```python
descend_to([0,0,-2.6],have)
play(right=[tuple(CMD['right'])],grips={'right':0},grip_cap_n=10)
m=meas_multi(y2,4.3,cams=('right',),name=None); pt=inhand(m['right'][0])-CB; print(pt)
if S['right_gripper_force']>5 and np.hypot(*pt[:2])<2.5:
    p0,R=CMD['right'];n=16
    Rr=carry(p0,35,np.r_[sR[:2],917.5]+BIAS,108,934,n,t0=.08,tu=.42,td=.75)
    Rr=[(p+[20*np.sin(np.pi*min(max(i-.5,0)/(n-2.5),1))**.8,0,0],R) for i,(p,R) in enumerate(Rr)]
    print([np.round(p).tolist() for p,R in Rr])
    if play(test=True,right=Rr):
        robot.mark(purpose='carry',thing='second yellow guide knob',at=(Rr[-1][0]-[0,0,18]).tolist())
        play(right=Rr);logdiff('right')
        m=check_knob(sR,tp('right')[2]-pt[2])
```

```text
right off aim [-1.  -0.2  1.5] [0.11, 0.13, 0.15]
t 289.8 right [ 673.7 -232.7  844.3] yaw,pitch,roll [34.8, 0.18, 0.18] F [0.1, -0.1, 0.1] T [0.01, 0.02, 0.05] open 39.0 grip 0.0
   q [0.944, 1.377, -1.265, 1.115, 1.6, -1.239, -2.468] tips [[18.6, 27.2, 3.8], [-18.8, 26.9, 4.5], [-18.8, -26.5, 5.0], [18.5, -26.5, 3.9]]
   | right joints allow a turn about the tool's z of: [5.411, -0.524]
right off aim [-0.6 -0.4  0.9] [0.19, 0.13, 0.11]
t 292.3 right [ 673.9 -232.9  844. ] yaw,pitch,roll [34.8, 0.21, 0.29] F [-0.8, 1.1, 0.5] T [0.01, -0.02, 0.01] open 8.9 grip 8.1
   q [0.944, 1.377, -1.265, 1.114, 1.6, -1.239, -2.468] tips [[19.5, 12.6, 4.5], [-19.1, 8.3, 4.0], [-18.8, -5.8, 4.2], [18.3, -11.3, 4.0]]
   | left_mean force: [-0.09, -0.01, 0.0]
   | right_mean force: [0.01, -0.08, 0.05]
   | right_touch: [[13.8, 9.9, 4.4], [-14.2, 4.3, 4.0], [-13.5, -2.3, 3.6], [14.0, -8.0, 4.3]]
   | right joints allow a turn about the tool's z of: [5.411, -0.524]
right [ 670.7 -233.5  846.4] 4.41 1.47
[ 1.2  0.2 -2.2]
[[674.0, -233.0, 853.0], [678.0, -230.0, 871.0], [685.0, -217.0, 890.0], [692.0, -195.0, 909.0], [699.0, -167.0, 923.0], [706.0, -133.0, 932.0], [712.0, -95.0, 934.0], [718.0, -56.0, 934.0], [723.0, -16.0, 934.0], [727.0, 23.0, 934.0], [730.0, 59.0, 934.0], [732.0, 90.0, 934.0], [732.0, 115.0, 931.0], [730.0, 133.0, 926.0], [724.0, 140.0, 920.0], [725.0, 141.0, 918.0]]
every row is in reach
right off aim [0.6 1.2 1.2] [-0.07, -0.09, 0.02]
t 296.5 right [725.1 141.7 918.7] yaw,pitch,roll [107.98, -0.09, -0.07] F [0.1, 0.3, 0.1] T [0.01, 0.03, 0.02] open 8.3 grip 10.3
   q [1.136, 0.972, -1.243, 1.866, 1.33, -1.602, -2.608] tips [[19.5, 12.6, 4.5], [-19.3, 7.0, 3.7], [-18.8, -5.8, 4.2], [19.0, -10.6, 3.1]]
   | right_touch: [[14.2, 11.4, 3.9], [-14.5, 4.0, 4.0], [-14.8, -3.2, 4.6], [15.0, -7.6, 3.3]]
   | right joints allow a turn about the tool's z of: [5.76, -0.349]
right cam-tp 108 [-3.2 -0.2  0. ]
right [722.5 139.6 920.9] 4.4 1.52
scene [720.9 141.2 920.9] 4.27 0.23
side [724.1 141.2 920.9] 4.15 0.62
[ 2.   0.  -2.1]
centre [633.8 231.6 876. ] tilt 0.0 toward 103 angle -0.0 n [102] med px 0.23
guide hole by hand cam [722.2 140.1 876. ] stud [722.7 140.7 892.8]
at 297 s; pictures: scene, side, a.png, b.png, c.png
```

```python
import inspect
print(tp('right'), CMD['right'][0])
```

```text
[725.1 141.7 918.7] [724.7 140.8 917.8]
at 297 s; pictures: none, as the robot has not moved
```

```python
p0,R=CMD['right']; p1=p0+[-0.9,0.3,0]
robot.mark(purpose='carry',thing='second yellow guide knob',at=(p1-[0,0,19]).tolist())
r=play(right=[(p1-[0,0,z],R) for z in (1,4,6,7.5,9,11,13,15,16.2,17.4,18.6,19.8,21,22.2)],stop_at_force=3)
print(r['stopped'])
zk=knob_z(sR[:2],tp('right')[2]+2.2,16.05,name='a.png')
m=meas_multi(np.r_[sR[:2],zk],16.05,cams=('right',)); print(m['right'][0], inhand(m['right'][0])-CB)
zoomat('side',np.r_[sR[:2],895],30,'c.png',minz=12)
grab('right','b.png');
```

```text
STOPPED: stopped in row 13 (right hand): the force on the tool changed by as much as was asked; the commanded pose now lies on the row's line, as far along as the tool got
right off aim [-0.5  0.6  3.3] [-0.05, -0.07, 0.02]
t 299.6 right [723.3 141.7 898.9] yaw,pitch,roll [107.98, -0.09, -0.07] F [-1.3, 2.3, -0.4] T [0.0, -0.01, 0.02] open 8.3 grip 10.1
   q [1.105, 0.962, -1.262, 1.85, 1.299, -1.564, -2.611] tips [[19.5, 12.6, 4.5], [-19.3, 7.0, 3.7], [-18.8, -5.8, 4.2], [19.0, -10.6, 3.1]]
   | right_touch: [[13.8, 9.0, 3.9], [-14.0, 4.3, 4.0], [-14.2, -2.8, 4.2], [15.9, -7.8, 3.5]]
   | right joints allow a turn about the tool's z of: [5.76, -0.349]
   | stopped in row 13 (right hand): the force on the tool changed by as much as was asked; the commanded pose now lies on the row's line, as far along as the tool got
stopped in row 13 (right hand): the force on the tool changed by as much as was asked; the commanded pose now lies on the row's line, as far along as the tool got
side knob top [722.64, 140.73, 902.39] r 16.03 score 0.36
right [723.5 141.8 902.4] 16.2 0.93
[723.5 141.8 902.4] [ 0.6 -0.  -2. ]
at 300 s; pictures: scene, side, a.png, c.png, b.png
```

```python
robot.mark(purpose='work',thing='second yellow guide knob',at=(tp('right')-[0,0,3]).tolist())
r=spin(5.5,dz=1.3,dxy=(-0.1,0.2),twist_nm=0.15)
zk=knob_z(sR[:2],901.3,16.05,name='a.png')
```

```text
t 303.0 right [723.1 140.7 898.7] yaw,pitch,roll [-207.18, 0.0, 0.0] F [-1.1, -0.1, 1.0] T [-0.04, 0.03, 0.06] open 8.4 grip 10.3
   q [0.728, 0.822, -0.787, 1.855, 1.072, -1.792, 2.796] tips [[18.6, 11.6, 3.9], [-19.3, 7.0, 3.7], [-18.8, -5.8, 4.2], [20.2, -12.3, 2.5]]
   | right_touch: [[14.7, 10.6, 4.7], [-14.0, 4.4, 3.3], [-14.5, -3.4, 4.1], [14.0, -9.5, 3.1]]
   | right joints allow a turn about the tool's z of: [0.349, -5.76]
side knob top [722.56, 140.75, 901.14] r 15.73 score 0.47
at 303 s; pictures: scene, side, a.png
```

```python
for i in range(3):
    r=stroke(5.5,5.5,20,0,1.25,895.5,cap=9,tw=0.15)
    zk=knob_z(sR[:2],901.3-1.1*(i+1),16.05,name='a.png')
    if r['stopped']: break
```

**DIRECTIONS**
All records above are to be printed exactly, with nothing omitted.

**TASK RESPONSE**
```python
descend_to([0,0,-2.6],have)
play(right=[tuple(CMD['right'])],grips={'right':0},grip_cap_n=10)
m=meas_multi(y2,4.3,cams=('right',),name=None); pt=inhand(m['right'][0])-CB; print(pt)
if S['right_gripper_force']>5 and np.hypot(*pt[:2])<2.5:
    p0,R=CMD['right'];n=16
    Rr=carry(p0,35,np.r_[sR[:2],917.5]+BIAS,108,934,n,t0=.08,tu=.42,td=.75)
    Rr=[(p+[20*np.sin(np.pi*min(max(i-.5,0)/(n-2.5),1))**.8,0,0],R) for i,(p,R) in enumerate(Rr)]
    print([np.round(p).tolist() for p,R in Rr])
    if play(test=True,right=Rr):
        robot.mark(purpose='carry',thing='second yellow guide knob',at=(Rr[-1][0]-[0,0,18]).tolist())
        play(right=Rr);logdiff('right')
        m=check_knob(sR,tp('right')[2]-pt[2])
```

```text
right off aim [-1.  -0.2  1.5] [0.11, 0.13, 0.15]
t 289.8 right [ 673.7 -232.7  844.3] yaw,pitch,roll [34.8, 0.18, 0.18] F [0.1, -0.1, 0.1] T [0.01, 0.02, 0.05] open 39.0 grip 0.0
   q [0.944, 1.377, -1.265, 1.115, 1.6, -1.239, -2.468] tips [[18.6, 27.2, 3.8], [-18.8, 26.9, 4.5], [-18.8, -26.5, 5.0], [18.5, -26.5, 3.9]]
   | right joints allow a turn about the tool's z of: [5.411, -0.524]
right off aim [-0.6 -0.4  0.9] [0.19, 0.13, 0.11]
t 292.3 right [ 673.9 -232.9  844. ] yaw,pitch,roll [34.8, 0.21, 0.29] F [-0.8, 1.1, 0.5] T [0.01, -0.02, 0.01] open 8.9 grip 8.1
   q [0.944, 1.377, -1.265, 1.114, 1.6, -1.239, -2.468] tips [[19.5, 12.6, 4.5], [-19.1, 8.3, 4.0], [-18.8, -5.8, 4.2], [18.3, -11.3, 4.0]]
   | left_mean force: [-0.09, -0.01, 0.0]
   | right_mean force: [0.01, -0.08, 0.05]
   | right_touch: [[13.8, 9.9, 4.4], [-14.2, 4.3, 4.0], [-13.5, -2.3, 3.6], [14.0, -8.0, 4.3]]
   | right joints allow a turn about the tool's z of: [5.411, -0.524]
right [ 670.7 -233.5  846.4] 4.41 1.47
[ 1.2  0.2 -2.2]
[[674.0, -233.0, 853.0], [678.0, -230.0, 871.0], [685.0, -217.0, 890.0], [692.0, -195.0, 909.0], [699.0, -167.0, 923.0], [706.0, -133.0, 932.0], [712.0, -95.0, 934.0], [718.0, -56.0, 934.0], [723.0, -16.0, 934.0], [727.0, 23.0, 934.0], [730.0, 59.0, 934.0], [732.0, 90.0, 934.0], [732.0, 115.0, 931.0], [730.0, 133.0, 926.0], [724.0, 140.0, 920.0], [725.0, 141.0, 918.0]]
every row is in reach
right off aim [0.6 1.2 1.2] [-0.07, -0.09, 0.02]
t 296.5 right [725.1 141.7 918.7] yaw,pitch,roll [107.98, -0.09, -0.07] F [0.1, 0.3, 0.1] T [0.01, 0.03, 0.02] open 8.3 grip 10.3
   q [1.136, 0.972, -1.243, 1.866, 1.33, -1.602, -2.608] tips [[19.5, 12.6, 4.5], [-19.3, 7.0, 3.7], [-18.8, -5.8, 4.2], [19.0, -10.6, 3.1]]
   | right_touch: [[14.2, 11.4, 3.9], [-14.5, 4.0, 4.0], [-14.8, -3.2, 4.6], [15.0, -7.6, 3.3]]
   | right joints allow a turn about the tool's z of: [5.76, -0.349]
right cam-tp 108 [-3.2 -0.2  0. ]
right [722.5 139.6 920.9] 4.4 1.52
scene [720.9 141.2 920.9] 4.27 0.23
side [724.1 141.2 920.9] 4.15 0.62
[ 2.   0.  -2.1]
centre [633.8 231.6 876. ] tilt 0.0 toward 103 angle -0.0 n [102] med px 0.23
guide hole by hand cam [722.2 140.1 876. ] stud [722.7 140.7 892.8]
at 297 s; pictures: scene, side, a.png, b.png, c.png
```

```python
import inspect
print(tp('right'), CMD['right'][0])
```

```text
[725.1 141.7 918.7] [724.7 140.8 917.8]
at 297 s; pictures: none, as the robot has not moved
```

```python
p0,R=CMD['right']; p1=p0+[-0.9,0.3,0]
robot.mark(purpose='carry',thing='second yellow guide knob',at=(p1-[0,0,19]).tolist())
r=play(right=[(p1-[0,0,z],R) for z in (1,4,6,7.5,9,11,13,15,16.2,17.4,18.6,19.8,21,22.2)],stop_at_force=3)
print(r['stopped'])
zk=knob_z(sR[:2],tp('right')[2]+2.2,16.05,name='a.png')
m=meas_multi(np.r_[sR[:2],zk],16.05,cams=('right',)); print(m['right'][0], inhand(m['right'][0])-CB)
zoomat('side',np.r_[sR[:2],895],30,'c.png',minz=12)
grab('right','b.png');
```

```text
STOPPED: stopped in row 13 (right hand): the force on the tool changed by as much as was asked; the commanded pose now lies on the row's line, as far along as the tool got
right off aim [-0.5  0.6  3.3] [-0.05, -0.07, 0.02]
t 299.6 right [723.3 141.7 898.9] yaw,pitch,roll [107.98, -0.09, -0.07] F [-1.3, 2.3, -0.4] T [0.0, -0.01, 0.02] open 8.3 grip 10.1
   q [1.105, 0.962, -1.262, 1.85, 1.299, -1.564, -2.611] tips [[19.5, 12.6, 4.5], [-19.3, 7.0, 3.7], [-18.8, -5.8, 4.2], [19.0, -10.6, 3.1]]
   | right_touch: [[13.8, 9.0, 3.9], [-14.0, 4.3, 4.0], [-14.2, -2.8, 4.2], [15.9, -7.8, 3.5]]
   | right joints allow a turn about the tool's z of: [5.76, -0.349]
   | stopped in row 13 (right hand): the force on the tool changed by as much as was asked; the commanded pose now lies on the row's line, as far along as the tool got
stopped in row 13 (right hand): the force on the tool changed by as much as was asked; the commanded pose now lies on the row's line, as far along as the tool got
side knob top [722.64, 140.73, 902.39] r 16.03 score 0.36
right [723.5 141.8 902.4] 16.2 0.93
[723.5 141.8 902.4] [ 0.6 -0.  -2. ]
at 300 s; pictures: scene, side, a.png, c.png, b.png
```

```python
robot.mark(purpose='work',thing='second yellow guide knob',at=(tp('right')-[0,0,3]).tolist())
r=spin(5.5,dz=1.3,dxy=(-0.1,0.2),twist_nm=0.15)
zk=knob_z(sR[:2],901.3,16.05,name='a.png')
```

```text
t 303.0 right [723.1 140.7 898.7] yaw,pitch,roll [-207.18, 0.0, 0.0] F [-1.1, -0.1, 1.0] T [-0.04, 0.03, 0.06] open 8.4 grip 10.3
   q [0.728, 0.822, -0.787, 1.855, 1.072, -1.792, 2.796] tips [[18.6, 11.6, 3.9], [-19.3, 7.0, 3.7], [-18.8, -5.8, 4.2], [20.2, -12.3, 2.5]]
   | right_touch: [[14.7, 10.6, 4.7], [-14.0, 4.4, 3.3], [-14.5, -3.4, 4.1], [14.0, -9.5, 3.1]]
   | right joints allow a turn about the tool's z of: [0.349, -5.76]
side knob top [722.56, 140.75, 901.14] r 15.73 score 0.47
at 303 s; pictures: scene, side, a.png
```

```python
for i in range(3):
    r=stroke(5.5,5.5,20,0,1.25,895.5,cap=9,tw=0.15)
    zk=knob_z(sR[:2],901.3-1.1*(i+1),16.05,name='a.png')
    if r['stopped']: break
```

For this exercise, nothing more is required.